= Concerto da camera (Jeffrey Ching) =

2008 musical composition by Jeffrey Ching

Concerto da camera is a composition for solo guitar, solo violoncello, soprano, and twenty strings, by the contemporary Chinese-British composer Jeffrey Ching.

==Analysis==
The composer describes the composition as a ‘quintuple concerto’ for the five nationalities of its original begetters: German for the guitarist Reinbert Evers; Lithuanian for his wife, the pianist Igina Mauzaite (although the concerto never included a piano part); Brazilian for the ‘cellist Matias de Oliveira Pinto; the Spanish ancestry of the composer’s wife, the soprano Andión Fernández; and the composer’s own Chinese parentage. Composed in Berlin between 2 March and 2 July 2008 and revised in 2011-2012, the concerto is about half an hour in duration, and divides into a slow and a quick movement, in each of which the five musical races combine in diverse ways:

The opening "Passacaglia à la sarabande" alternates three statements of a “V-I-L-N-I-U-S” motto (A-A-E-G-A-G-E^{b}) with three presentations of the Sarabande from J. S. Bach’s Fifth Suite for unaccompanied ‘cello (BWV 1011), each incorporating some figurative or abstract representation of a national element: sheng-type chords, quotations of zither music, and poetic fragments from mediaeval China; the rhythms and harmonies of Brazilian indigenous and popular music; the dissonant polyphony, nonsense syllables, and wide vocal glissandi of the Lithuanian sutartines; and in the optional soprano solo at the movement’s core, some Spanish lines from the Miguel de Cervantes novel Don Quixote.
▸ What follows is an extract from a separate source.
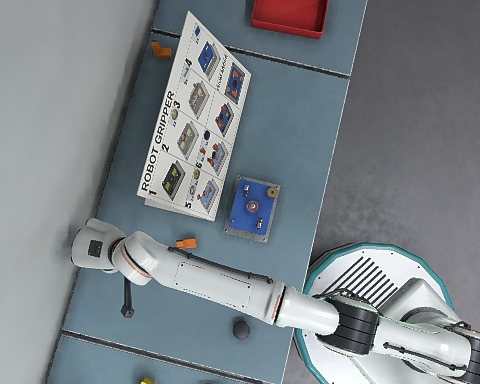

The concluding "Fuga concertante" exactly doubles the proportions of the finale of J. S. Bach’s Fourth Brandenburg Concerto (BWV 1049), as well as literally doubling its contrapuntal premise into a double fugue on two Lithuanian folk songs. As in the Bach, the fugal ritornelli are interspersed with elaborate cadenzas for the instrumental soloists, in one place in the form of the actual tracing on the guitar and ‘cello fingerboards of the Chinese brushstrokes for the ideographs for ‘broken string’. Where the movement divides at the Golden ratio, the string players stand and slash the air with their bows, to announce a structural demarcation usually left concealed by composers. During the fifth ritornello, the soprano’s first movement solo recurs in fragmentary guise as a wordless vocalise, so that in this movement the Spanish as well as Chinese presence survives only in allusive form. On the other hand, the Afro-Brazilian elements come into their own as a candomblé ceremony in miniature, the ethnomusicologically documented drumming, cowbell, and clapping effects all mimicked by the string orchestra and solo guitar without any actual percussion. The concerto ends with the dense Baroque counterpoint of solo guitar and ‘cello unwinding into silence like a rundown motor, by means of well-coordinated coups de grâce administered to the soloists’ tuning pegs by three players from the orchestra.

==Premiere==
As a result of the Audience Prize awarded to the composer's opera Das Waisenkind for the 2009-10 season, the work was premiered by the Erfurt Philharmonic under Walter Gugerbauer in Theater Erfurt on 19–20 January 2012. The soloists were Reinbert Evers (guitar), Matias de Oliveira Pinto (violoncello), and Andión Fernández (soprano).

==Reception==
Critical reception was divided, one review stating baldly, "Musik ist es nicht", but another was more enthusiastic:

Jeffrey Ching – born in 1965 in the [former] Spanish-American colony of the Philippines, the son of Chinese Buddhist parents – presents himself in his musical work as a wanderer between cultures. The pieces of the composer, who in 2009 won the Audience Prize for The Orphan in Theater Erfurt, are filled with musical elements of the cultures that influence him. Likewise, the two movements of his Concerto da Camera are filled with Chinese, Spanish, Brazilian, but also Lithuanian, musical cultures. For unpracticed listeners, even for those with some characteristic musical quotations of these countries in mind, it turned out to be a demanding task to identify them. Both the string orchestra and the soloists on guitar and cello were given special tasks: Performers are rarely to be seen blowing into the sound holes of their instruments; the entire ensemble was to be heard speaking archaic sounds or playing on the music stands instead of the violins. Jeffrey Ching certainly intended some sort of musical irony here and there, but the serious composer and his virtuoso ability always emerged. Tearing at the strings aroused associations with China. Folksong elements conjured up images of Memel villages. String players knocked percussive Latin American rhythms on their instruments. And there was always a conscious allusion to the music of Bach: counterpoint and polyphony in dissonant and abstracted form. The musicologist in any case took pleasure in decipherment; the enthusiast of contemporary orchestral music, in the provocation onstage and the musical wink of the creator".